= Jan Doliwa =

14th-century Polish Catholic bishop

Doliwa coat of arms

Jan of the Doliwa (died 17 March 1335) was Bishop of Poznań from 1324 to 1335.

Little is known about his youth. Prior to his appointment as bishop in Poznań he held an office in the Archdiocese of Poznań.

In July 1324, the Poznań chapter elected him as another bishop. This election was approved by Janisław - Archbishop of Gniezno, who made episcopal ordination in the autumn of the same year in Sochaczew. Belonging to the Doliwów family, Jan belonged to the trusted king Władysław Łokietek. In the last months of 1324, Bishop Jan sent food to reinforce Pyzdry, and in June 1325 he belonged to the signatories of a covenant between the king and the West Pomeranian princes against Brandenburg in Nakło. In the same year, Pope John XXII appointed him the conservator of the Owińska Cistercian convent, ordering him also to extort Prince Bolesław III the Spendable to separate the Duchy of Legnica's brother. In February 1326 Jan took part in the synod of the Gniezno metropolis, and in 1329 during Łokietek's stay at the Poznań castle, he belonged to his immediate surroundings.

In March 1331, the bishop, together with the Archbishop of Gniezno and the Cracow bishop, were appointed by the Pope to be the executors of the atonement to be given to the Chełmno bishopric for the losses suffered, and in the event of a refusal they had the right to lay a curse on the order. In July of the same year, the Teutonic invasion ravaged the bishop's estate, destroying Słupca and many villages belonging to the bishop, as well as many other cities in Greater Poland, such as Pyzdry, Środa Wielkopolska and Kostrzyn, where churches were burnt. In the Warsaw trial, the court found that the damage, without the temptation of the temples, amounted to 8,200 silver fines. After the death of Łokietek, the bishop celebrated the coronation mass of Casimir the Great.

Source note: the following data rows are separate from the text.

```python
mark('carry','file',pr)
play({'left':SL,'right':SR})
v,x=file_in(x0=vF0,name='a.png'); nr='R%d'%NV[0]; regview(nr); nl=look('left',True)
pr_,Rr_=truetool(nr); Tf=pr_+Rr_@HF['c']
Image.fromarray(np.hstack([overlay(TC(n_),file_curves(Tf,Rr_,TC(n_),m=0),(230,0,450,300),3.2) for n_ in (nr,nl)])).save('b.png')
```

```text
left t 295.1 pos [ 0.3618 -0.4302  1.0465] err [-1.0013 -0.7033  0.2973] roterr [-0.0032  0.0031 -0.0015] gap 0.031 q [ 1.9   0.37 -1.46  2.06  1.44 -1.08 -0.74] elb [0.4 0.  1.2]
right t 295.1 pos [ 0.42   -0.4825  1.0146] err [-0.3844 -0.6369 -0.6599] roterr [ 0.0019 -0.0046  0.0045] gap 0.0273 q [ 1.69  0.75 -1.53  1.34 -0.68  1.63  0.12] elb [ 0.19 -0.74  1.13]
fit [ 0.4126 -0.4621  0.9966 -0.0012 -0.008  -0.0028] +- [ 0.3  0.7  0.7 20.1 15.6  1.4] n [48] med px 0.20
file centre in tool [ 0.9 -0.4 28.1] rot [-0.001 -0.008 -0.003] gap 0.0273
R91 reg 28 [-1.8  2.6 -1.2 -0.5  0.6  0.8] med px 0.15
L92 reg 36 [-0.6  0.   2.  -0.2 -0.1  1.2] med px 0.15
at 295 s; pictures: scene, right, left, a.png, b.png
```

During his term of office, the parish church in Krerówo was founded, the estate of the bishops lying in both Greater Poland and Mazovia was merged, and a privilege for millers in the estate of the diocese was issued. The modern bishop calendar of Włocławek described him as a good and generous man, while Jan Długosz showed him in a negative way, accusing him of extravagance and lack of care for those in need.